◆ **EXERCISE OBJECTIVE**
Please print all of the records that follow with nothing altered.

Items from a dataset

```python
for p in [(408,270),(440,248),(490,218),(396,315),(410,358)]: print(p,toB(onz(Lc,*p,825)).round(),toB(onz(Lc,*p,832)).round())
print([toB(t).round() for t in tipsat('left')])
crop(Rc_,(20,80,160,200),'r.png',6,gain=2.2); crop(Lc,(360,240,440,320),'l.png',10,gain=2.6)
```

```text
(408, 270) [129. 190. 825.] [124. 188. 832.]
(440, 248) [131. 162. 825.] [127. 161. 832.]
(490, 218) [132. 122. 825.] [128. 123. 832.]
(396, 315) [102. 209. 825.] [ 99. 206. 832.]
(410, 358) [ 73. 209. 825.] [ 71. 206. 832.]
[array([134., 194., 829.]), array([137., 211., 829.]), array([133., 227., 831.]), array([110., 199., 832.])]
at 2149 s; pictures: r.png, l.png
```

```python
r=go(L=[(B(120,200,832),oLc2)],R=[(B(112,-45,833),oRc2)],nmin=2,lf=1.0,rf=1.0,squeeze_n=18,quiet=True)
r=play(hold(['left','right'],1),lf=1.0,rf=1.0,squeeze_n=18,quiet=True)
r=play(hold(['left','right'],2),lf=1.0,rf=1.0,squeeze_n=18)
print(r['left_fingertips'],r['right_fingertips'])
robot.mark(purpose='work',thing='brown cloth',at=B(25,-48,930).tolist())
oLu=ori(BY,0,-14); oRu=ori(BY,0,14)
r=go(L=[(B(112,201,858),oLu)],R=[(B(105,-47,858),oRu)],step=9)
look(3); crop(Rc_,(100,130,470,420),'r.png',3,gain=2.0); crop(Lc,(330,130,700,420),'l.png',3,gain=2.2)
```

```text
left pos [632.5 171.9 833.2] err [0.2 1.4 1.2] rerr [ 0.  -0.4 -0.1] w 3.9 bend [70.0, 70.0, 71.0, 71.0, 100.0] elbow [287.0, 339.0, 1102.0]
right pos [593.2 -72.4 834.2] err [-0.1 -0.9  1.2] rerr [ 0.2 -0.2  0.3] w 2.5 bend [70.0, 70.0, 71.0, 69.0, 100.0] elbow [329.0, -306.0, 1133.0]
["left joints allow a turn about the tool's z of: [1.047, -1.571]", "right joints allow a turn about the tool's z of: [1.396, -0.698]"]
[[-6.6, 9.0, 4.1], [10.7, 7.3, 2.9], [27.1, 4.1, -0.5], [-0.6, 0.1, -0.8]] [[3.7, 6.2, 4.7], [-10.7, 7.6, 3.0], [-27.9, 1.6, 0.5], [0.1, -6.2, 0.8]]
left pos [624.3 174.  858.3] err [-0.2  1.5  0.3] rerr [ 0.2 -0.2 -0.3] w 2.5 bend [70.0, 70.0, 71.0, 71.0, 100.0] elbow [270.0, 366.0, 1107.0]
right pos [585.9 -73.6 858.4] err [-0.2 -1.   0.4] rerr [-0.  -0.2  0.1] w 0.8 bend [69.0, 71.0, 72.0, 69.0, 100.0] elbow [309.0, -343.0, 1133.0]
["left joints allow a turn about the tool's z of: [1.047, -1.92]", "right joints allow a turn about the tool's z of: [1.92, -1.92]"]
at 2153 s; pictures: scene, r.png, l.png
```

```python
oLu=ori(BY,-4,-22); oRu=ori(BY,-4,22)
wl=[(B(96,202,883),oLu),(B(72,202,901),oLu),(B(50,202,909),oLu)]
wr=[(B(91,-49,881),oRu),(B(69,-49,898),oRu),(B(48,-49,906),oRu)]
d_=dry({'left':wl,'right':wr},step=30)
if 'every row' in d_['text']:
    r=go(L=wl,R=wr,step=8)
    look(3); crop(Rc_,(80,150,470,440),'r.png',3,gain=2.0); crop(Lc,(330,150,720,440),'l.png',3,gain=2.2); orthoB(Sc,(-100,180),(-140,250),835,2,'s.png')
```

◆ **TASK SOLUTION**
```python
for p in [(408,270),(440,248),(490,218),(396,315),(410,358)]: print(p,toB(onz(Lc,*p,825)).round(),toB(onz(Lc,*p,832)).round())
print([toB(t).round() for t in tipsat('left')])
crop(Rc_,(20,80,160,200),'r.png',6,gain=2.2); crop(Lc,(360,240,440,320),'l.png',10,gain=2.6)
```

```text
(408, 270) [129. 190. 825.] [124. 188. 832.]
(440, 248) [131. 162. 825.] [127. 161. 832.]
(490, 218) [132. 122. 825.] [128. 123. 832.]
(396, 315) [102. 209. 825.] [ 99. 206. 832.]
(410, 358) [ 73. 209. 825.] [ 71. 206. 832.]
[array([134., 194., 829.]), array([137., 211., 829.]), array([133., 227., 831.]), array([110., 199., 832.])]
at 2149 s; pictures: r.png, l.png
```

```python
r=go(L=[(B(120,200,832),oLc2)],R=[(B(112,-45,833),oRc2)],nmin=2,lf=1.0,rf=1.0,squeeze_n=18,quiet=True)
r=play(hold(['left','right'],1),lf=1.0,rf=1.0,squeeze_n=18,quiet=True)
r=play(hold(['left','right'],2),lf=1.0,rf=1.0,squeeze_n=18)
print(r['left_fingertips'],r['right_fingertips'])
robot.mark(purpose='work',thing='brown cloth',at=B(25,-48,930).tolist())
oLu=ori(BY,0,-14); oRu=ori(BY,0,14)
r=go(L=[(B(112,201,858),oLu)],R=[(B(105,-47,858),oRu)],step=9)
look(3); crop(Rc_,(100,130,470,420),'r.png',3,gain=2.0); crop(Lc,(330,130,700,420),'l.png',3,gain=2.2)
```

```text
left pos [632.5 171.9 833.2] err [0.2 1.4 1.2] rerr [ 0.  -0.4 -0.1] w 3.9 bend [70.0, 70.0, 71.0, 71.0, 100.0] elbow [287.0, 339.0, 1102.0]
right pos [593.2 -72.4 834.2] err [-0.1 -0.9  1.2] rerr [ 0.2 -0.2  0.3] w 2.5 bend [70.0, 70.0, 71.0, 69.0, 100.0] elbow [329.0, -306.0, 1133.0]
["left joints allow a turn about the tool's z of: [1.047, -1.571]", "right joints allow a turn about the tool's z of: [1.396, -0.698]"]
[[-6.6, 9.0, 4.1], [10.7, 7.3, 2.9], [27.1, 4.1, -0.5], [-0.6, 0.1, -0.8]] [[3.7, 6.2, 4.7], [-10.7, 7.6, 3.0], [-27.9, 1.6, 0.5], [0.1, -6.2, 0.8]]
left pos [624.3 174.  858.3] err [-0.2  1.5  0.3] rerr [ 0.2 -0.2 -0.3] w 2.5 bend [70.0, 70.0, 71.0, 71.0, 100.0] elbow [270.0, 366.0, 1107.0]
right pos [585.9 -73.6 858.4] err [-0.2 -1.   0.4] rerr [-0.  -0.2  0.1] w 0.8 bend [69.0, 71.0, 72.0, 69.0, 100.0] elbow [309.0, -343.0, 1133.0]
["left joints allow a turn about the tool's z of: [1.047, -1.92]", "right joints allow a turn about the tool's z of: [1.92, -1.92]"]
at 2153 s; pictures: scene, r.png, l.png
```

```python
oLu=ori(BY,-4,-22); oRu=ori(BY,-4,22)
wl=[(B(96,202,883),oLu),(B(72,202,901),oLu),(B(50,202,909),oLu)]
wr=[(B(91,-49,881),oRu),(B(69,-49,898),oRu),(B(48,-49,906),oRu)]
d_=dry({'left':wl,'right':wr},step=30)
if 'every row' in d_['text']:
    r=go(L=wl,R=wr,step=8)
    look(3); crop(Rc_,(80,150,470,440),'r.png',3,gain=2.0); crop(Lc,(330,150,720,440),'l.png',3,gain=2.2); orthoB(Sc,(-100,180),(-140,250),835,2,'s.png')
```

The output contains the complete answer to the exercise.